The studies, detailed together in the Sept. 7 issue
of the journal Nature, suggest the physical and
mental
ravages that accompany aging
are not the result of simple wear and tear of the
body, but of a cellular decline that is programmed
into our genes-one designed to safeguard us against
copying mistakes that become more frequent as we
grow older.
"This research tells us why our old tissues
have less regenerative capacity than young tissues,"

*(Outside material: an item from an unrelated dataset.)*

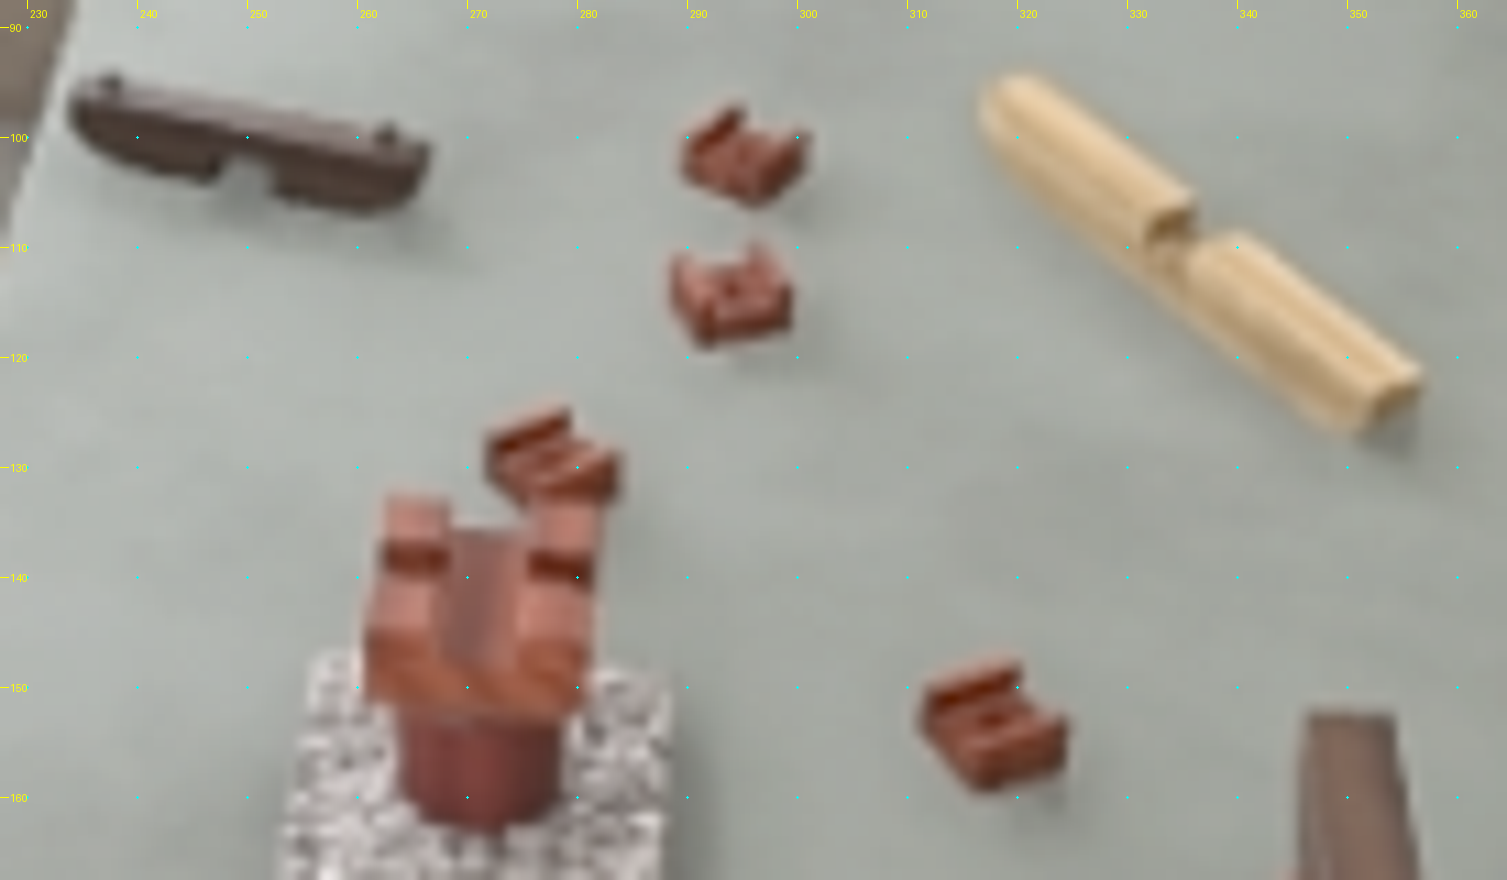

said Sean Morrison of the University of Michigan,
who was involved in one of the studies. "It's
not that old tissues wear out-they're actively shutting
themselves down, probably to avoid turning into
cancer cells."
No free lunch
Research teams from three medical schools examined
the role of p16INK4a in cells collected from different
parts of the body in mice.
One team, from the University of North Carolina
(UNC) at Chapel Hill, looked at the gene's role
in pancreatic islet cells, which produce and secrete
the hormone insulin
and which are defective in persons with Type 1 diabetes.
Another team from the University of Michigan examined
brain stem cells while a third, from
Harvard University, looked at p16INK4a in blood
stem cells.
All three studies found similar results: as animals
got older, p16INK4a activity increased and the cells
eventually stopped dividing. Cells in mice deficient
in the gene continued to divide but were more likely
to turn cancerous, while cells in animals with over-expression
of the gene stopped dividing earlier and aged prematurely.
The experiments also showed that cells taken from
old animals remember their "age" and continue
to deteriorate at their previous rate even when
transplanted into young animals.
This last finding raises new questions about the
usefulness of adult
stem cells in tissue and organ repair
compared to embryonic
stem cells.
Fresh debate
The use of embryonic stem cells in medical
research is currently a topic of
fierce
debate because harvesting the cells destroys
developing embryos. As an alternative,
some scientists are trying to use stem cells taken
from adults and grow them into tissues in the lab;
the new cells could then be reintroduced into the
patient's body to replace failing tissues or organs.
"I think this data undermines that notion,"
said Norman Sharpless, a researcher at the University
of North Carolina (UNC) at Chapel Hill who was involved
in all three studies. "It shows that even these
[adult] stem cells, which have the properties of
self-renewal, are not limitless in their capacity
to regenerate themselves. There are tumor-suppression
mechanisms that limit their longevity."
Not all of the researchers agree. Morrison, the
University of Michigan researcher, doesn't think
the findings will have a drastic impact on how doctors
use stem cells.
"I don't think this is a reason to say that
embryonic stem cells are more valuable that adult
stem cells," he said in a telephone interview.
"It's been recognized for a long time that
young adult [stem] cells are more robust than old
ones. For example doctors are reluctant to do bone
marrow transplants when the donor is old."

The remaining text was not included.